So in the 1960s, Susan Sontag wrote an essay on Camp as an aesthetic sensibility. Beforehand, camp had been this mode of expression that, while not purely invented by or strictly unique to queer folks, had become (much like polari) something of a secret language between queers. In many ways, camp was performed as a survival mechanism, a way of reclaiming insults and derision. If the general population was going to call gay men fairies and pouffes, then turn lemons into lemonade. Live that fabulously and make fun of the weaponizers in the process.
This is an extremely brief and oversimplified explanation of early camp, but what's important is that after Sontag, this was fashionable and exciting, and the straights all knew about it now.
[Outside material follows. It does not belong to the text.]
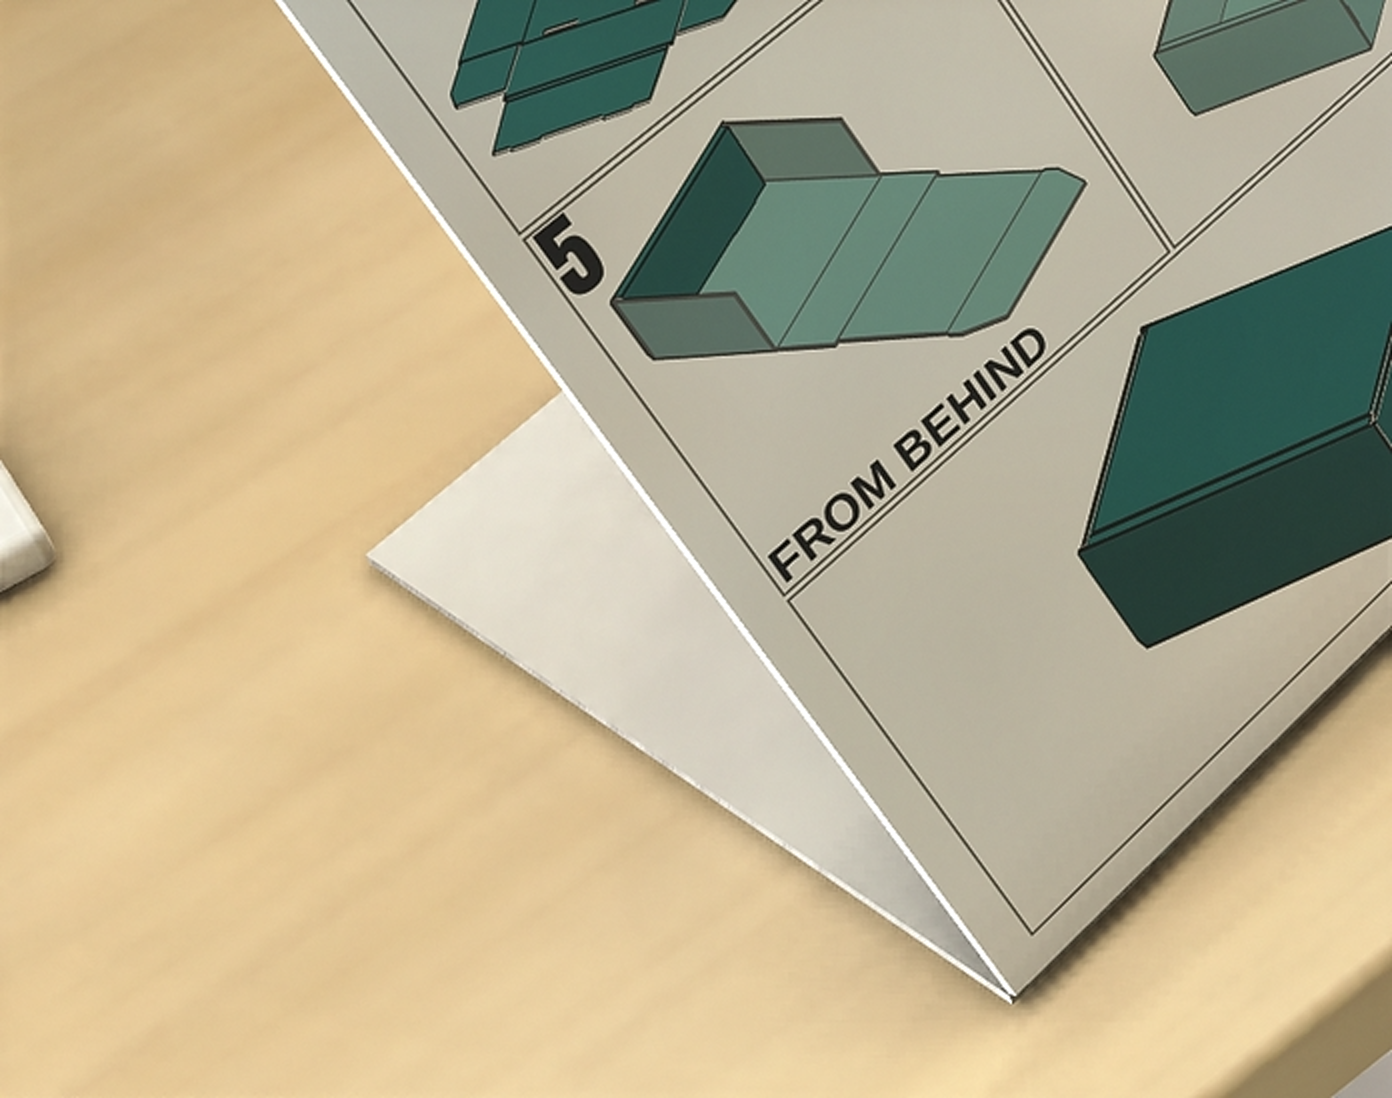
As this discourse developed, in the 70s and 80s (with some bleed in either direction) we saw huge boom of masculinist queers, exemplified by the leather community. A lot of these masculinists were also, in some ways, assimilationists. A lot of these masculinists (though of course not all) started to reject camp and chafe at camp being seen as synonymous with queer expression because they were Manly Men and wanted to be taken seriously, not seen as effeminate weaklings. They felt that camp was setting them back.
Which is of course hugely ironic given that Leather Culture are EXTREMELY camp, as it is masculinity to such a performative extreme that calls into question so many normative ideas but I GUESS SURE, whatever. (Not all leather queers were anti camp to be clear but there's overlap)
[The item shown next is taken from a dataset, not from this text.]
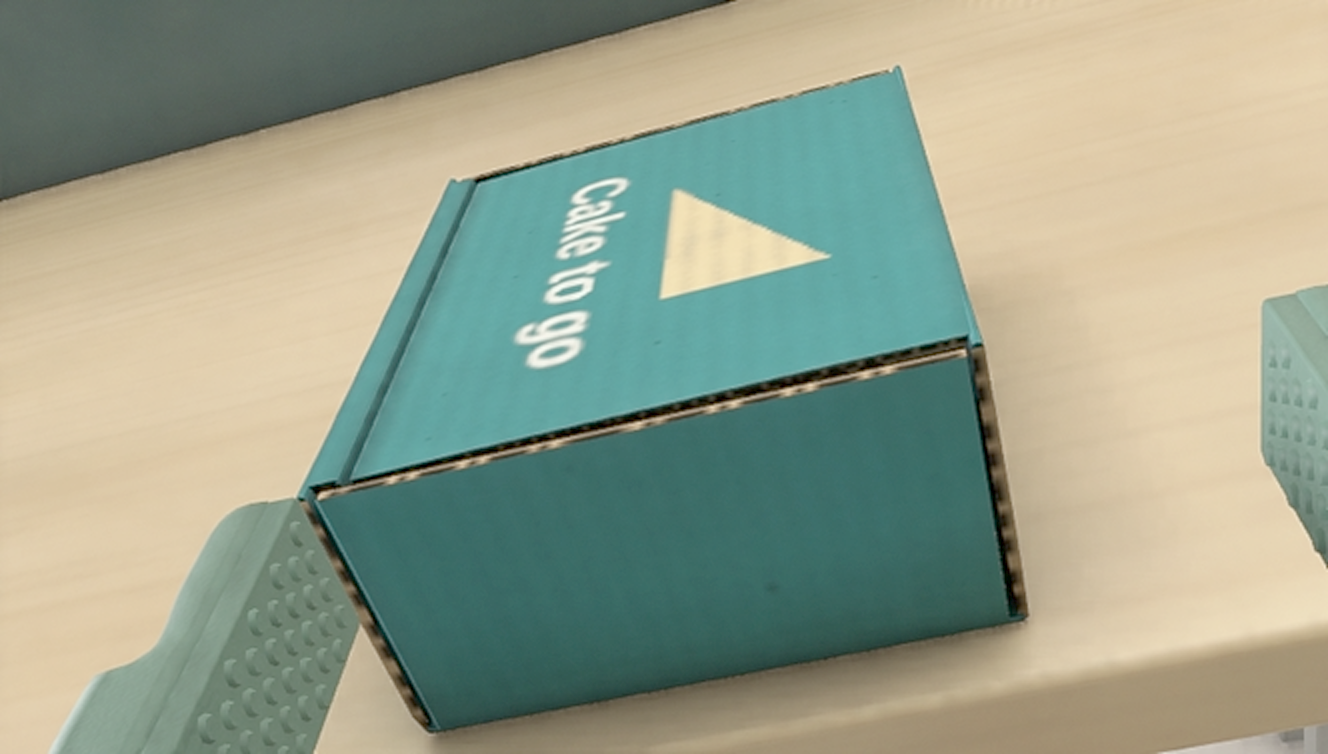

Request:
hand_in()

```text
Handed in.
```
So the assimilationist masculinists thought that being associated with camp hurt their cause at being taken seriously. And actively tried to make camp a thing of the past not to be taken seriously. But here's the thing about camp...Camp is all about flourishing in the margins and undercutting the overly serious. Camp takes not being taken seriously very seriously. The assimilationists would not have a platform to stand on if camp hadn't helped keep the heart beating. Camp kept us alive. Camp kept us loving ourselves when the world wanted otherwise.
Camp is funny, glamorous, overtly silly, playful, ironic with a razor sharp edge, and camp loves so deeply.
And so anyway, Izzy Hands the serious masculinist finding the open arms of camp waiting for him in his time of need?? I'll just be over here crying about how well David Jenkins knows his history.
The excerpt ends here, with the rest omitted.